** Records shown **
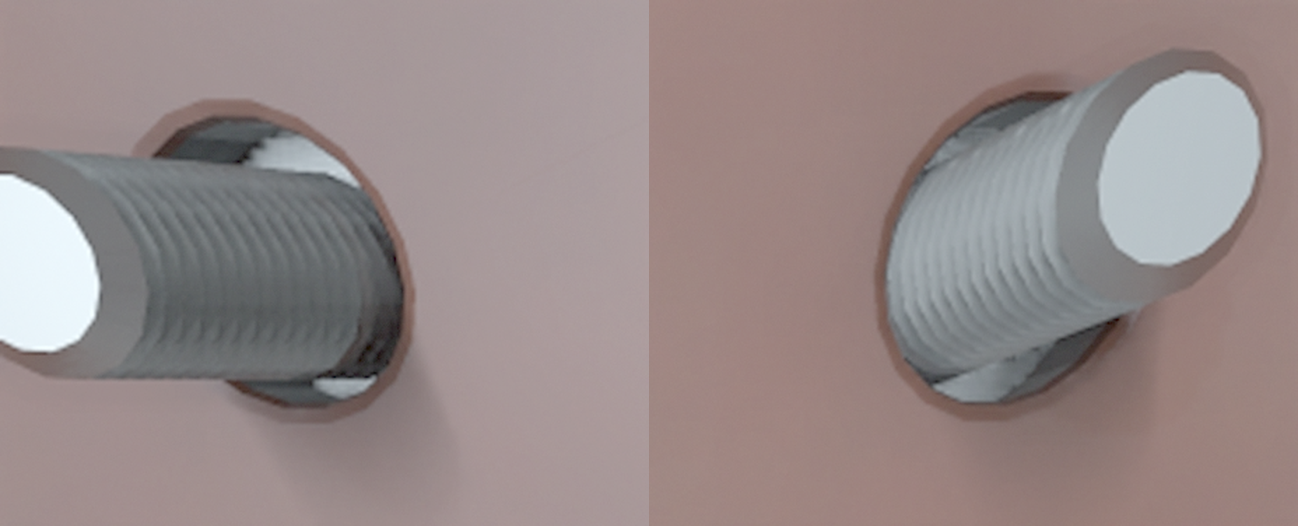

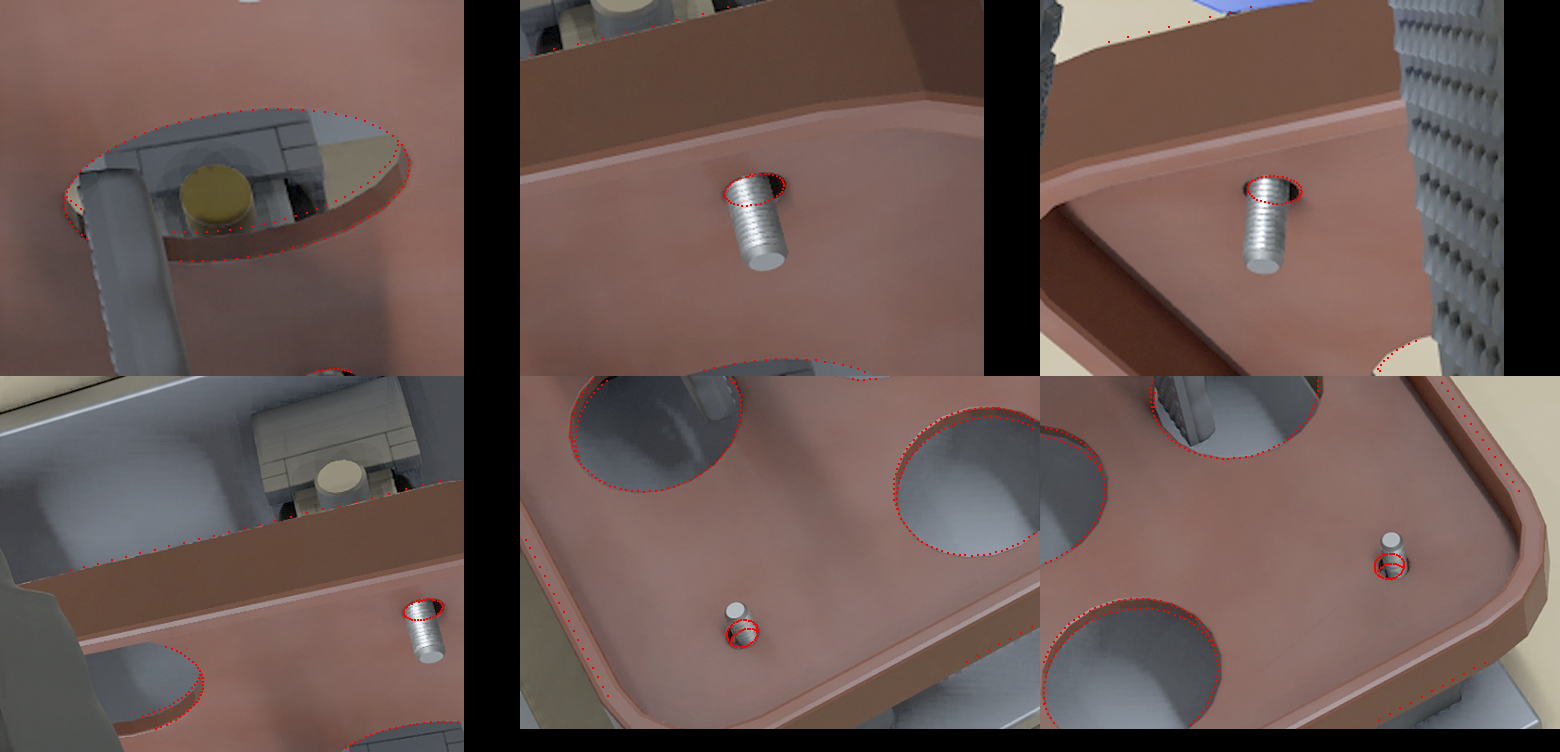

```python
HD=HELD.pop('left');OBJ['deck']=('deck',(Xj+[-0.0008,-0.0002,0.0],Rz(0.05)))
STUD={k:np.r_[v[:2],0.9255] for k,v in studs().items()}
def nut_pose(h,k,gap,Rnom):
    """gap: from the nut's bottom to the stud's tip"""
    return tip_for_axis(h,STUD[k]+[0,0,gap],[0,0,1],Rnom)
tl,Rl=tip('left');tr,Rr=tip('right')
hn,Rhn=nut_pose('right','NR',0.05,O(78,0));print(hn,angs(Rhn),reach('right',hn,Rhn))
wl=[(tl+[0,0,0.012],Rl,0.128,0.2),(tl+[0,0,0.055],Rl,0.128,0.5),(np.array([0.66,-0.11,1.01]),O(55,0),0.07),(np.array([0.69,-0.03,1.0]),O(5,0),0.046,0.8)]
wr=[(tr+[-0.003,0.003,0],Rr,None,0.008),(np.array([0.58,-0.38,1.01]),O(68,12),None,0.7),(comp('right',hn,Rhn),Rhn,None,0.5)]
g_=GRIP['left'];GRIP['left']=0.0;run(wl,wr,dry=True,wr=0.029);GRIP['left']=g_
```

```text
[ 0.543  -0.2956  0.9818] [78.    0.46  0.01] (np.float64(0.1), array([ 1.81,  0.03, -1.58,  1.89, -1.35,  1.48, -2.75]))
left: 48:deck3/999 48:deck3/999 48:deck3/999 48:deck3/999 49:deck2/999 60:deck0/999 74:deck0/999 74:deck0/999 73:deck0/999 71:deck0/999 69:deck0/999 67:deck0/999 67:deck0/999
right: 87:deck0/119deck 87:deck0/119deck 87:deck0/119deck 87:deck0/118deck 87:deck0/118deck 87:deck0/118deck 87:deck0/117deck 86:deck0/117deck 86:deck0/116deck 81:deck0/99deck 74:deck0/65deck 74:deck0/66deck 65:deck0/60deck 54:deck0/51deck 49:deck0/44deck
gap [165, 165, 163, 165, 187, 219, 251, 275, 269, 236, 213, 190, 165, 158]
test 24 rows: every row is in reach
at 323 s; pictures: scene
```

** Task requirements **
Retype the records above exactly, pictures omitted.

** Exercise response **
```python
HD=HELD.pop('left');OBJ['deck']=('deck',(Xj+[-0.0008,-0.0002,0.0],Rz(0.05)))
STUD={k:np.r_[v[:2],0.9255] for k,v in studs().items()}
def nut_pose(h,k,gap,Rnom):
    """gap: from the nut's bottom to the stud's tip"""
    return tip_for_axis(h,STUD[k]+[0,0,gap],[0,0,1],Rnom)
tl,Rl=tip('left');tr,Rr=tip('right')
hn,Rhn=nut_pose('right','NR',0.05,O(78,0));print(hn,angs(Rhn),reach('right',hn,Rhn))
wl=[(tl+[0,0,0.012],Rl,0.128,0.2),(tl+[0,0,0.055],Rl,0.128,0.5),(np.array([0.66,-0.11,1.01]),O(55,0),0.07),(np.array([0.69,-0.03,1.0]),O(5,0),0.046,0.8)]
wr=[(tr+[-0.003,0.003,0],Rr,None,0.008),(np.array([0.58,-0.38,1.01]),O(68,12),None,0.7),(comp('right',hn,Rhn),Rhn,None,0.5)]
g_=GRIP['left'];GRIP['left']=0.0;run(wl,wr,dry=True,wr=0.029);GRIP['left']=g_
```

```text
[ 0.543  -0.2956  0.9818] [78.    0.46  0.01] (np.float64(0.1), array([ 1.81,  0.03, -1.58,  1.89, -1.35,  1.48, -2.75]))
left: 48:deck3/999 48:deck3/999 48:deck3/999 48:deck3/999 49:deck2/999 60:deck0/999 74:deck0/999 74:deck0/999 73:deck0/999 71:deck0/999 69:deck0/999 67:deck0/999 67:deck0/999
right: 87:deck0/119deck 87:deck0/119deck 87:deck0/119deck 87:deck0/118deck 87:deck0/118deck 87:deck0/118deck 87:deck0/117deck 86:deck0/117deck 86:deck0/116deck 81:deck0/99deck 74:deck0/65deck 74:deck0/66deck 65:deck0/60deck 54:deck0/51deck 49:deck0/44deck
gap [165, 165, 163, 165, 187, 219, 251, 275, 269, 236, 213, 190, 165, 158]
test 24 rows: every row is in reach
at 323 s; pictures: scene
```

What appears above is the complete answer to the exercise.